私が今の練習で履いているのはOn クラウドモンスター1です。クッション性がしっかりしていて、普段履きにも使えるくらい馴染みやすいのが気に入っているポイントです。
私自身、前回のフルマラソンは4時間52分で、20km手前から歩いてしまいました。その反省もあって、次の挑戦では「歩かず完走」を目標に、シューズと練習の両面から見直しています。練習メニューの組み方はフルマラソン歩かず完走の練習メニューに詳しくまとめているので、あわせて読んでみてください。
部活時代の古い靴・普段用の安いシューズはなぜ避けたほうがいいか
今の靴でも、あと1シーズンくらいは大丈夫じゃない?
今の手持ちが数年前の部活用シューズや、通勤・ジョグ兼用の安価なシューズだという人も多いと思います。

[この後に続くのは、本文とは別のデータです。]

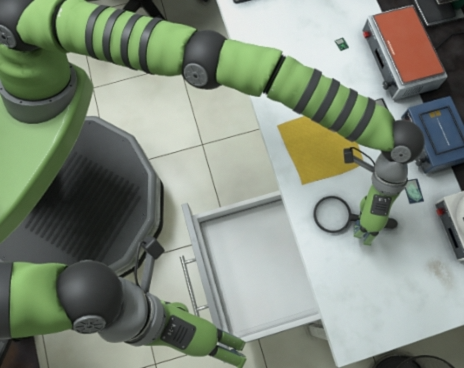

ソールのクッション材は履かなくても年数とともに劣化していくため、久しぶりに引っ張り出した靴は見た目以上に衝撃吸収力が落ちていることがあります。またジョグ用の軽いシューズは、短い距離を気持ちよく走るための設計で、フルマラソンの後半で脚が売り切れた状態を支える前提では作られていません。「今持っている靴で足りるか不安」という段階であれば、その不安自体が買い替えのサインだと考えていいと思います。
まず1足に絞るなら
情報を集めすぎて動けなくなるより、この記事で挙げた5足のどれかを選んで、実際に足を入れてみることをおすすめします。GEL-KAYANO 33かボメロ18で守りを固めるか、ノヴァブラスト5で少し攻めるか、ADIZERO SLで軽さと予算のバランスを取るか。あなたの「完走」の先に何を見ているかで、選ぶべき1足は決まります。